Until now, the closest places for Vermonters to receive treatment have been Dartmouth Hitchcock Medical Center in New Hampshire, several Boston hospitals and the academic medical center in Rochester, New York, Gerson said. 

“Bringing this type of leading-edge care is the advantage of having an academic medical center in our region,” said Richard Page, dean of the UVM medical school and a member of the UVM Health Network board, at the press event. 

James Gerson, assistant professor in the Larner College of Medicine’s School of Medicine, and the physician lead of the CAR T program. Courtesy photo by Andy Duback

The UVM Cancer Center anticipates treating about one patient a month at the outset, but the program can grow to meet demand. Gerson advised patients who think they may be eligible for the treatment to talk to their oncologists.

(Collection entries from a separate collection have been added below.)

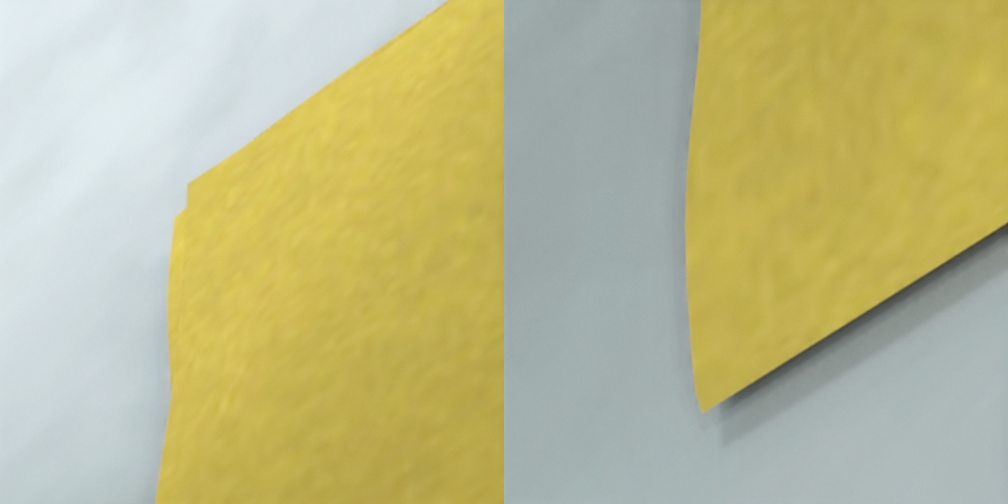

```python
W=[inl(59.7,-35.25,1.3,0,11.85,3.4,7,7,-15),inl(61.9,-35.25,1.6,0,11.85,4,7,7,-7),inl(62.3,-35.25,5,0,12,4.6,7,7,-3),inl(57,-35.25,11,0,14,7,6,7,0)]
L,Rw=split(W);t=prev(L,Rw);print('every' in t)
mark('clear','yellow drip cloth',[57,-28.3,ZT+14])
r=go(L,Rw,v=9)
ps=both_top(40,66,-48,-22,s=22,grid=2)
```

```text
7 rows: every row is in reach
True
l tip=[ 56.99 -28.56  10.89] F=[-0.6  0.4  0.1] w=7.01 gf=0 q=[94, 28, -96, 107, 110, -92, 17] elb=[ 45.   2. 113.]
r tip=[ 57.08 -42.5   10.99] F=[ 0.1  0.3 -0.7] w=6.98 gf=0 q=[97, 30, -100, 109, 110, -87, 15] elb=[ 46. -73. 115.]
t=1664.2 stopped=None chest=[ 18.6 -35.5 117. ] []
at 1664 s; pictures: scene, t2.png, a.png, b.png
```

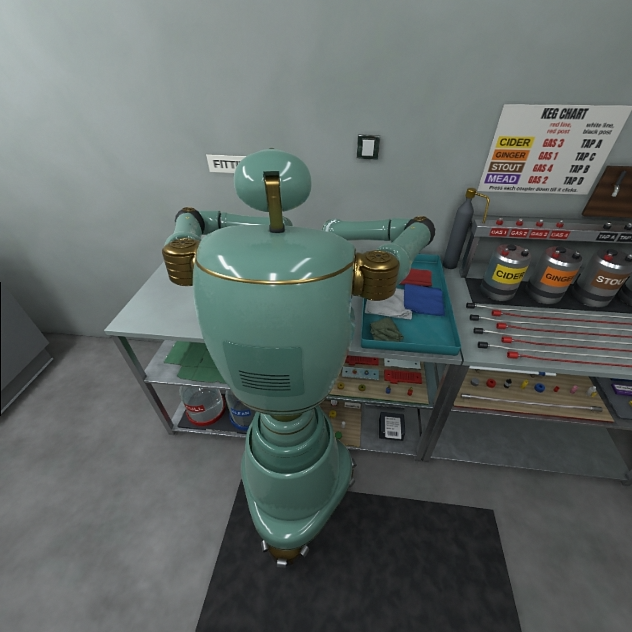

What makes the treatment unique is that a person’s own T-cells are genetically modified to make them more able to find and attack the cancer cells. T-cells, a type of white blood cell, are a key part of the body’s immune system.

Clinical trials have found that almost all patients see a partial retreat of their cancer. A significant portion — varying from 50% to 80%, depending on the cancer type — achieve complete remission.

Gerson saw those kinds of results in the almost 100 patients whom he treated personally at the Philadelphia academic hospital. 

“For all intents and purposes, many of these patients with advanced cancer who had really no other treatment options ended up being cured from their cancer after receiving this treatment,” he said.

The treatment process takes three to six months, but is completed as outpatient, unless complications develop. The most intense visits occur over the course of a month, according to the medical center. In the first part of the treatment, a patient’s blood is circulated through a machine that separates out enough T-cells to send to a private lab for modification. 

The decades-old technique, which uses a viral vector to insert sections of DNA into a cell’s protein production machinery, is common to research laboratories around the world. In this case, the new section of DNA directs the T-cell to build a protein on its surface called a “chimeric antigen receptor,” or CAR, that has been engineered to bind to other proteins on the surface of a cancer cell. The modified T-cells are then forced to multiply until they reach around 70 times their original volume. 

“They’re eventually given back to the patient, sort of similar to a blood transfusion,” Gerson said.

UVM Medical Center has contracted with Kite Pharma — a subsidiary of California-based Gilead Sciences, which owns one of the FDA-approved processes — to perform the lab work.

Patients can experience side effects after the altered T-cells are reintroduced to the body related to having a “supercharged” immune system, Gerson said. The most common side effects are fevers, which can progress to become severe; low blood pressure; and issues with organ functioning. Serious cases are rare, as doctors now know how to both prevent the effects and treat them quickly if they start.

“Because we’re well aware of the side effects, we monitor patients very closely for it,” Gerson said. 

Blood cancers account for about 10% of all cancers, according to the Leukemia & Lymphoma Society. They were diagnosed in about 186,400 people nationwide in 2021. 

So far, CAR T-cell therapy has been less effective on so-called solid tumor cancers, such as breast, prostate or lung. Scientists are not yet sure why, and it is an area of active research that Gerson hopes to bring to UVM after the clinical program is fully established.

That would allow patients to participate in clinical trials of “products that are on the forefront of discovery, both in blood cancers as well as in solid cancer,” he said.